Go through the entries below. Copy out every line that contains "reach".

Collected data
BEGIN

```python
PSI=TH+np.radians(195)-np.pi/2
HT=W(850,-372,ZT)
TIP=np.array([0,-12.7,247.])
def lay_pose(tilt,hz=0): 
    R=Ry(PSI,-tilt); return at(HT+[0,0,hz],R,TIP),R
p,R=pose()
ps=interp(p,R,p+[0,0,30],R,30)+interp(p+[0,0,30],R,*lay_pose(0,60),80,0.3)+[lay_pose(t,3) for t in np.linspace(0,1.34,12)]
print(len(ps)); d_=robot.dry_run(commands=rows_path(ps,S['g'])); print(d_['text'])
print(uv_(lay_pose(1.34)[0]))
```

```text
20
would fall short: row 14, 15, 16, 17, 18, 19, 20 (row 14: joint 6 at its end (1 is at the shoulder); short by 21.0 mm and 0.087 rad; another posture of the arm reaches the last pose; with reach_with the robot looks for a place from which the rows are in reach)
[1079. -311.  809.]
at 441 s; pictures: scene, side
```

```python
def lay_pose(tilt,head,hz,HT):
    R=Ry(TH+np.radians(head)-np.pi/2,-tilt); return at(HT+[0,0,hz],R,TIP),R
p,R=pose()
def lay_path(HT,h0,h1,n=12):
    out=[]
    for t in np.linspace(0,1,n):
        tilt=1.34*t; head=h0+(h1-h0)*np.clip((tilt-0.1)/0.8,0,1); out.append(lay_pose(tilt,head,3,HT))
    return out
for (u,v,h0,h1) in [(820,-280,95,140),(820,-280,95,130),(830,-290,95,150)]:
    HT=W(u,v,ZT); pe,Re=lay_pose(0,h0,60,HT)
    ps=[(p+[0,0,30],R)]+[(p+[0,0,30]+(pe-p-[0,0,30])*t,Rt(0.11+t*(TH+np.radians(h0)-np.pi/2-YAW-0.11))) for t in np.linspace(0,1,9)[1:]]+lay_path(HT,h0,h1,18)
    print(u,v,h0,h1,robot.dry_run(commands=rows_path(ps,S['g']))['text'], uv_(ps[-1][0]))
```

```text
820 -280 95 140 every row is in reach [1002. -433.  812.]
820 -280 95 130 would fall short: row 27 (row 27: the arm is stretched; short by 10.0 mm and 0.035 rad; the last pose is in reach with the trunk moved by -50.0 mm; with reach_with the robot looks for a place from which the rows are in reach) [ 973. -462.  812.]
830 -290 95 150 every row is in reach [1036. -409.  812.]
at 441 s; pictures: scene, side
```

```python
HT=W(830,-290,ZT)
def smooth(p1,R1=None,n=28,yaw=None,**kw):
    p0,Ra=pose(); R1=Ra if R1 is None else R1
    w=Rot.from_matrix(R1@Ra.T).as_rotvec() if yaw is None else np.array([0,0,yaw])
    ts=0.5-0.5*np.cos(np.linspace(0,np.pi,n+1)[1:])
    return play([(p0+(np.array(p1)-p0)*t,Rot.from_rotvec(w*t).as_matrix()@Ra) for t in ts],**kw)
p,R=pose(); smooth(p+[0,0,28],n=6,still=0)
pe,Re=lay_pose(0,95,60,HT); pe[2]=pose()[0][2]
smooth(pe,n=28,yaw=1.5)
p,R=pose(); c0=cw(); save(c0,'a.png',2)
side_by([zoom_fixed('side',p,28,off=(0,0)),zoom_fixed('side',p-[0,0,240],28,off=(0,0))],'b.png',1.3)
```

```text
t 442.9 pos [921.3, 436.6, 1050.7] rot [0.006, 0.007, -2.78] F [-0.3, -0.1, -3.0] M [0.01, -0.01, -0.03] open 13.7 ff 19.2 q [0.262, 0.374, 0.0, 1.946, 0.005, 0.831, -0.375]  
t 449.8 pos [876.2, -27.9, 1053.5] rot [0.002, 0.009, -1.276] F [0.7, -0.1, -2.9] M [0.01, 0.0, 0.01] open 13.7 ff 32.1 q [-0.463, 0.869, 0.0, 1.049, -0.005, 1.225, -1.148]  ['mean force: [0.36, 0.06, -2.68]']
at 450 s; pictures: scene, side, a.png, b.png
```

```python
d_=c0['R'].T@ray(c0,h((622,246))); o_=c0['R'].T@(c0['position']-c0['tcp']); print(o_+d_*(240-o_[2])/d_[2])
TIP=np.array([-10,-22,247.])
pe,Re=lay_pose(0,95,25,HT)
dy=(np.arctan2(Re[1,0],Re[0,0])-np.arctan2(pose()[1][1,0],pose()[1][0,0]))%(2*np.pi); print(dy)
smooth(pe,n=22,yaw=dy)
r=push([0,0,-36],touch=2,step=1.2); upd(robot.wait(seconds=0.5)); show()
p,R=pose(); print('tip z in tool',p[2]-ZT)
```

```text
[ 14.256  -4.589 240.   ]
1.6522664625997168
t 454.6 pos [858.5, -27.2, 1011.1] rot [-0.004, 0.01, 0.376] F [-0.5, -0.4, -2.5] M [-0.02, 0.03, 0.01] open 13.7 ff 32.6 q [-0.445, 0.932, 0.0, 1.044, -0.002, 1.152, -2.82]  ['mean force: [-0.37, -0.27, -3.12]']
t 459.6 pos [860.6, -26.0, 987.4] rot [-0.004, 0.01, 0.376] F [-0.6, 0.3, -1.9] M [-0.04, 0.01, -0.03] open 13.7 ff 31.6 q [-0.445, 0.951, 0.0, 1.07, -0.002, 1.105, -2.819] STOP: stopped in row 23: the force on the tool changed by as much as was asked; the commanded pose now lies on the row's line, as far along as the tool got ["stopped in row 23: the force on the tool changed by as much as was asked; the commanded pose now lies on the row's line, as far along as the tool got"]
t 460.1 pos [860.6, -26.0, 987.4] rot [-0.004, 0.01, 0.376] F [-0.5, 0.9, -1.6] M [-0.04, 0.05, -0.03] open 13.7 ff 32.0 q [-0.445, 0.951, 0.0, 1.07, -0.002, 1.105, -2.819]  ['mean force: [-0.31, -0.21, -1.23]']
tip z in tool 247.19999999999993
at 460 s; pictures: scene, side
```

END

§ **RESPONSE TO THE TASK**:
would fall short: row 14, 15, 16, 17, 18, 19, 20 (row 14: joint 6 at its end (1 is at the shoulder); short by 21.0 mm and 0.087 rad; another posture of the arm reaches the last pose; with reach_with the robot looks for a place from which the rows are in reach)
820 -280 95 140 every row is in reach [1002. -433.  812.]
820 -280 95 130 would fall short: row 27 (row 27: the arm is stretched; short by 10.0 mm and 0.035 rad; the last pose is in reach with the trunk moved by -50.0 mm; with reach_with the robot looks for a place from which the rows are in reach) [ 973. -462.  812.]
830 -290 95 150 every row is in reach [1036. -409.  812.]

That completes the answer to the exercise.